Originally published: June 7, 2011
Last updated: June 7, 2011 - 4:15pm
House Commerce Subcommittee on Communications and Technology Chairman Greg Walden (R-OR) spoke to the Oregon and Washington Telecommunications Associations on June 7. His topics included the Universal Service Fund, Intercarrier Compensation reform, and the proposed AT&T/T-Mobile acquisition.
On Universal Service Fund reform, the Subcommittee has ben working with the Federal Communications Commission to implement several principles:
- Cap the high cost fund and each sub-fund and analyze each for waste, fraud and abuse.
- Use market-based, technology-neutral mechanisms—such as competitive bidding, models, and bench marks—to right size the Fund and target the subsidies to consumers in high cost areas who need it most.
- Subsidize unserved areas, but only those that are otherwise uneconomic for the private sector to serve keeping in mind the existing business and regulatory models that may need, where appropriate and on a reformed basis, access charge replacement in the form of continuing USF support.
- Wring out waste, fraud, and abuse from the high-cost fund and the rest of the Universal Service Fund by periodically re-examining whether areas remain “high cost” and creating performance measures to evaluate what works and get the biggest “bang for our buck.”
- Migrate the Fund to support broadband deployment as reforms are implemented and the fund is put on sound financial footing.
- Focus infrastructure buildout on areas not receiving broadband stimulus grants or loans or other broadband subsides to avoid paying twice for deployment of the same infrastructure.
- Overhaul the contribution methodology to lower the administrative burden on businesses and to reduce the drag on efficiency it represents.
On AT&T's acquisition of T-Mobile, he said, "It is far too soon to judge the merits of this merger. I will wait for the record to be complete and the evidence to come in before making up my mind." He announced that his Subcommittee will hold a hearing on the merger at some point in the next few months. He identified two concerns:
"First, America’s economic growth and vitality is dependent on competitive and innovative free markets. I am thus interested in learning whether the merger promotes competition for consumers and encourages innovation in the technology manufacturing sector. If not, it may lead the industry further into the watering hole of government regulation.

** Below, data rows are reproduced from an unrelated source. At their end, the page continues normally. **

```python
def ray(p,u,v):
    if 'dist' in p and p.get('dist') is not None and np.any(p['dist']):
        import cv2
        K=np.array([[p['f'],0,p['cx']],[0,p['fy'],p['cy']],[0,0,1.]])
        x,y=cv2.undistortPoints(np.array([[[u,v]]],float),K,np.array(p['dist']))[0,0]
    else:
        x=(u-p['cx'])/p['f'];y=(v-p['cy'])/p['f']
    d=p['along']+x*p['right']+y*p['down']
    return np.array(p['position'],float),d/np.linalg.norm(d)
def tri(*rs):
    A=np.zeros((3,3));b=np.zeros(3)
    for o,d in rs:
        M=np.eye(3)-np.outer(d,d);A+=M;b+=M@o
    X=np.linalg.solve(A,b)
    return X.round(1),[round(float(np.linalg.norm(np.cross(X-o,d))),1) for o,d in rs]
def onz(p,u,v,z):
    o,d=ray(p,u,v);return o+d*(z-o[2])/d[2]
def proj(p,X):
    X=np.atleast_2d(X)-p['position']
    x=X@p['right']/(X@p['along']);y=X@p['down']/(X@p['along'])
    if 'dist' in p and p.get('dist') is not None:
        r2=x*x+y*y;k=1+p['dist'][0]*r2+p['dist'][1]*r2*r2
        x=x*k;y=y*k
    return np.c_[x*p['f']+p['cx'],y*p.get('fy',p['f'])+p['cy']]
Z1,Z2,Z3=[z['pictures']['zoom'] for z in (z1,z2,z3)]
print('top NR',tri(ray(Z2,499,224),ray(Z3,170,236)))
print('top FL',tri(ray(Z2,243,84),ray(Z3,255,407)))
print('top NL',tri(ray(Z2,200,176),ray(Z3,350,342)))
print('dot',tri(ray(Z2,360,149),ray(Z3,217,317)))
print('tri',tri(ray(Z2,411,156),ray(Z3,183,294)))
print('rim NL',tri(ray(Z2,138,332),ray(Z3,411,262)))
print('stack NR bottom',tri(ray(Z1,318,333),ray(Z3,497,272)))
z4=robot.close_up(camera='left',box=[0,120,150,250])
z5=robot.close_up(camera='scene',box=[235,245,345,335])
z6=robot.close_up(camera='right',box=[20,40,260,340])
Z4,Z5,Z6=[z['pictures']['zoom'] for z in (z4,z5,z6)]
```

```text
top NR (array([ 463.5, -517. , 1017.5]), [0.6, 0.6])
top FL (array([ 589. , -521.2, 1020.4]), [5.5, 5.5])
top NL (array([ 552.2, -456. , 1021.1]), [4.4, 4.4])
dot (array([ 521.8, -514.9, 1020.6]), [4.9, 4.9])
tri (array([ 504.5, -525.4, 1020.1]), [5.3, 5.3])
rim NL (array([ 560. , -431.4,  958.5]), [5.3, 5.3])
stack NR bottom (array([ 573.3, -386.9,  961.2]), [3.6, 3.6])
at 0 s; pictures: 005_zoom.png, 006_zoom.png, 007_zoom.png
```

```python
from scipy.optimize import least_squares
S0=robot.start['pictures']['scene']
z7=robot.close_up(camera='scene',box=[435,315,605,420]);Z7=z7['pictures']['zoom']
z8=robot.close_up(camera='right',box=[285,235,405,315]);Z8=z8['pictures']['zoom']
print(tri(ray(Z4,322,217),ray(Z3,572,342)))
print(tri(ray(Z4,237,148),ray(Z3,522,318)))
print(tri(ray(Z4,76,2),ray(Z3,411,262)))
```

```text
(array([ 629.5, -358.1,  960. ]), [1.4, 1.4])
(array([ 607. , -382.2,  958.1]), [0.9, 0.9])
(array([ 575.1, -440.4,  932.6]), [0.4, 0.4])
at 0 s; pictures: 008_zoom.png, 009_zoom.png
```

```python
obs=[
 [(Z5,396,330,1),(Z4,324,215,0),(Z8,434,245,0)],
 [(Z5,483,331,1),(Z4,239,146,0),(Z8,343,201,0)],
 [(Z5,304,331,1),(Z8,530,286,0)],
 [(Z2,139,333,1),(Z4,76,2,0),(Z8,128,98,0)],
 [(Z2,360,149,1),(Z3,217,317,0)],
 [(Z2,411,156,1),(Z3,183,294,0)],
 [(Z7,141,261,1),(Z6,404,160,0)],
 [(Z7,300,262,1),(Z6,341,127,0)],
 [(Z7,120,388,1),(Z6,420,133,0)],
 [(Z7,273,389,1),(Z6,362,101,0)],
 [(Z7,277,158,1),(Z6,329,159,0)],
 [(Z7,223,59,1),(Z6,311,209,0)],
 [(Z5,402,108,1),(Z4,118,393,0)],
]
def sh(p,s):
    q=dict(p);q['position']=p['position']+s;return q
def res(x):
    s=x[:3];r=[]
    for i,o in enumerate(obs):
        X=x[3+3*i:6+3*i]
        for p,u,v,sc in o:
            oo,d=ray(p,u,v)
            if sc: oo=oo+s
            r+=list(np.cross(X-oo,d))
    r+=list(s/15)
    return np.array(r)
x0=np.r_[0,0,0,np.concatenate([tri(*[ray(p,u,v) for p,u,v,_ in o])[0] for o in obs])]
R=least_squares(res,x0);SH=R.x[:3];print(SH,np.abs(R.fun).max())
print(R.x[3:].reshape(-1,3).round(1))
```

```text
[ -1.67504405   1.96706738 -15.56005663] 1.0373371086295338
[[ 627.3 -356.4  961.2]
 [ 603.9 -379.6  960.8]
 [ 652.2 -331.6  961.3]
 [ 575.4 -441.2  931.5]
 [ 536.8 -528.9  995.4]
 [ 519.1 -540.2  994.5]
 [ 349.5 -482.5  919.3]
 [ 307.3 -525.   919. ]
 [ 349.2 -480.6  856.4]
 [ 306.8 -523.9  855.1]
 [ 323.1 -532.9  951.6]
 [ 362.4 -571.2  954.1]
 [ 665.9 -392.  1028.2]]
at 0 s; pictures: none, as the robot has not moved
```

Second, I am concerned about the 'public interest' conditions the FCC might place on the merger if approved. Conditions placed on any merger should be limited to those conditions necessary to address risks to consumers that arise as a direct result of the merger. Mergers should not be used to impose conditions that are better suited for generic proceedings where all industry and consumer groups have an equal opportunity to weigh in."